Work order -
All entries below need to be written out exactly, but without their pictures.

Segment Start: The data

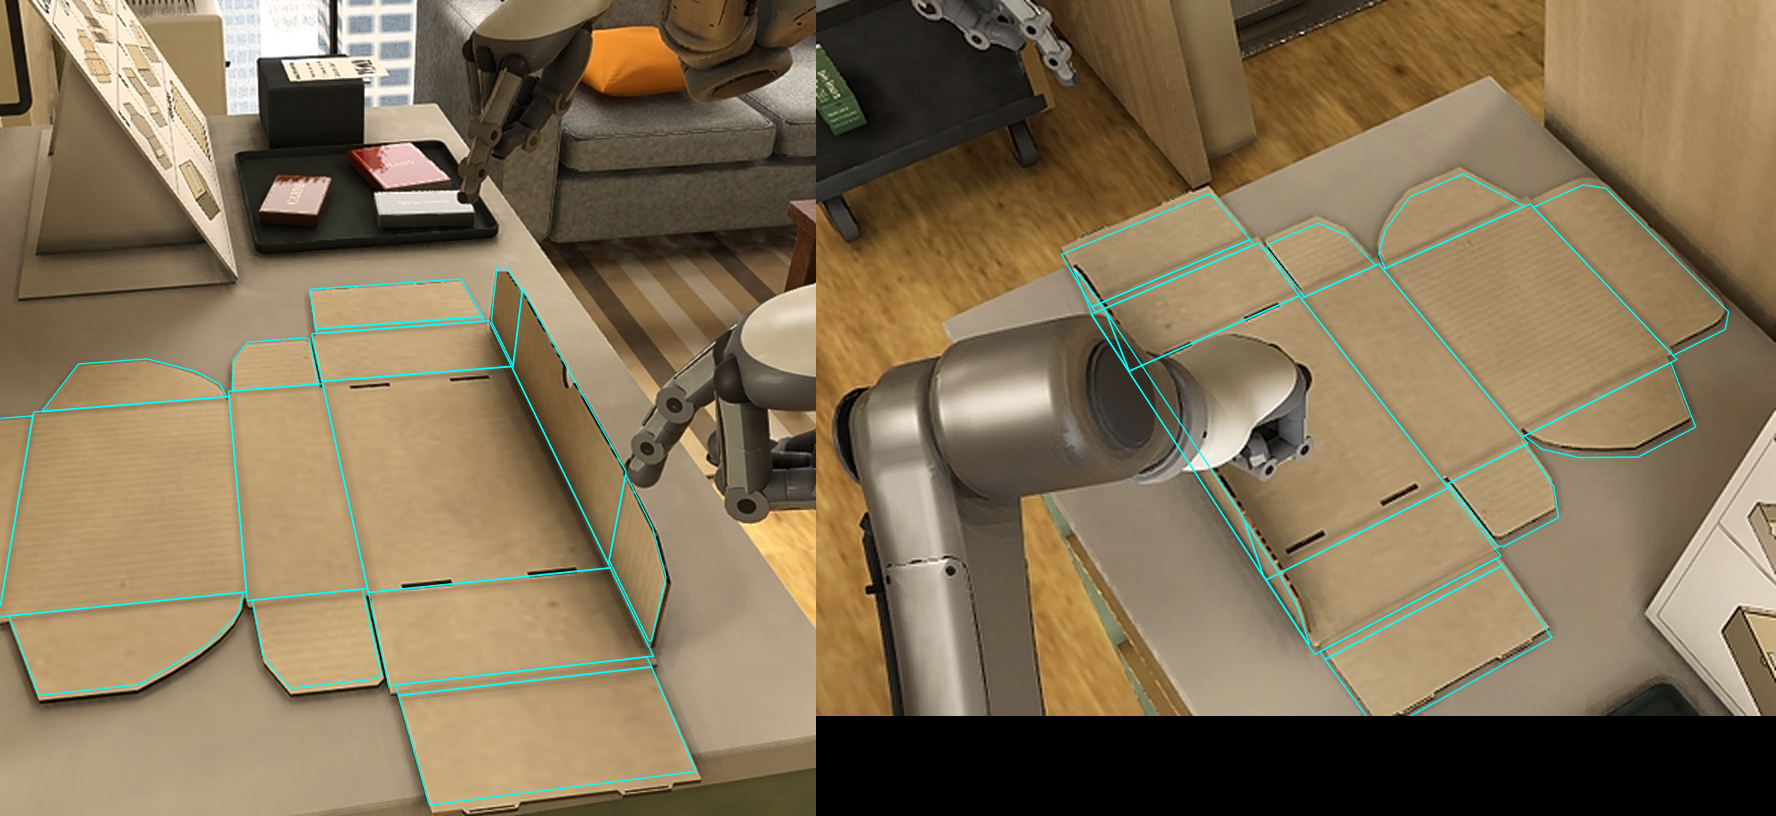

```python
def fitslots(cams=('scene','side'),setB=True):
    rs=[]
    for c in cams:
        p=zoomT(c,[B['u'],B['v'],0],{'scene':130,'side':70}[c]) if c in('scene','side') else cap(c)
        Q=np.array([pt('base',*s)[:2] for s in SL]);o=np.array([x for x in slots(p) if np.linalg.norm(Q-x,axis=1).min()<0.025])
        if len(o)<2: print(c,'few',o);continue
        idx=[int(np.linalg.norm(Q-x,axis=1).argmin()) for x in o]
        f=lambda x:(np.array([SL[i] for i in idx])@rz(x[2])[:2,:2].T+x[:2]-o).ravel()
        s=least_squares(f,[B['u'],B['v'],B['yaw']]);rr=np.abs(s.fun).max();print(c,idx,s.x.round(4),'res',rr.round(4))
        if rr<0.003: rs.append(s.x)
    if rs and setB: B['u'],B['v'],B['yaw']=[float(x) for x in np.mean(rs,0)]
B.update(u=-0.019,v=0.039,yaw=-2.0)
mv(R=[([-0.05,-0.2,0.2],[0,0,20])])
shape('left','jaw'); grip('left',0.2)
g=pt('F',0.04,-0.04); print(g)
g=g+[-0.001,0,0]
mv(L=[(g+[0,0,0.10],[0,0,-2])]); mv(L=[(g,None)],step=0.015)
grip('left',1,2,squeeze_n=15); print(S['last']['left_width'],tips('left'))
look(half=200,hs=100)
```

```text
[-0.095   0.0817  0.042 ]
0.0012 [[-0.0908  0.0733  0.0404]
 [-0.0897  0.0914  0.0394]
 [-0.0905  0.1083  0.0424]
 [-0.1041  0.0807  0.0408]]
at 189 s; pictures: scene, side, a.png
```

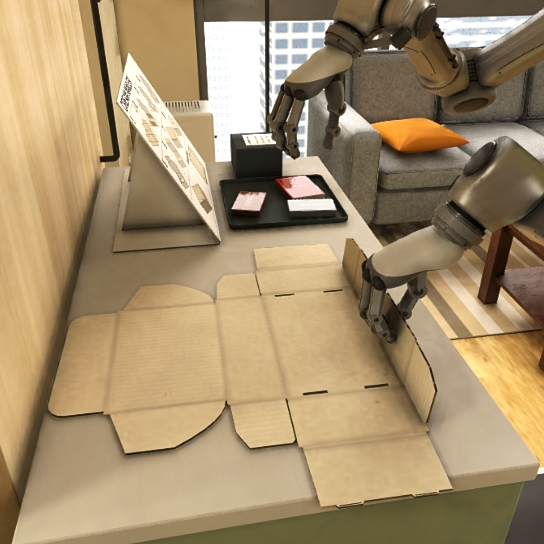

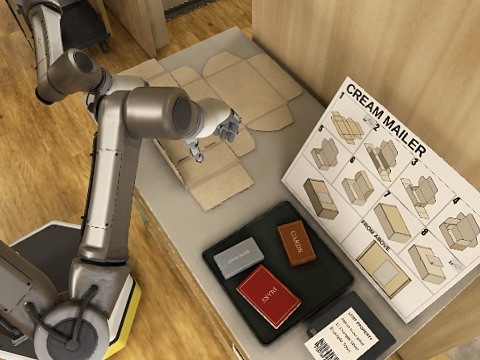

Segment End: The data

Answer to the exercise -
```python
def fitslots(cams=('scene','side'),setB=True):
    rs=[]
    for c in cams:
        p=zoomT(c,[B['u'],B['v'],0],{'scene':130,'side':70}[c]) if c in('scene','side') else cap(c)
        Q=np.array([pt('base',*s)[:2] for s in SL]);o=np.array([x for x in slots(p) if np.linalg.norm(Q-x,axis=1).min()<0.025])
        if len(o)<2: print(c,'few',o);continue
        idx=[int(np.linalg.norm(Q-x,axis=1).argmin()) for x in o]
        f=lambda x:(np.array([SL[i] for i in idx])@rz(x[2])[:2,:2].T+x[:2]-o).ravel()
        s=least_squares(f,[B['u'],B['v'],B['yaw']]);rr=np.abs(s.fun).max();print(c,idx,s.x.round(4),'res',rr.round(4))
        if rr<0.003: rs.append(s.x)
    if rs and setB: B['u'],B['v'],B['yaw']=[float(x) for x in np.mean(rs,0)]
B.update(u=-0.019,v=0.039,yaw=-2.0)
mv(R=[([-0.05,-0.2,0.2],[0,0,20])])
shape('left','jaw'); grip('left',0.2)
g=pt('F',0.04,-0.04); print(g)
g=g+[-0.001,0,0]
mv(L=[(g+[0,0,0.10],[0,0,-2])]); mv(L=[(g,None)],step=0.015)
grip('left',1,2,squeeze_n=15); print(S['last']['left_width'],tips('left'))
look(half=200,hs=100)
```

```text
[-0.095   0.0817  0.042 ]
0.0012 [[-0.0908  0.0733  0.0404]
 [-0.0897  0.0914  0.0394]
 [-0.0905  0.1083  0.0424]
 [-0.1041  0.0807  0.0408]]
at 189 s; pictures: scene, side, a.png
```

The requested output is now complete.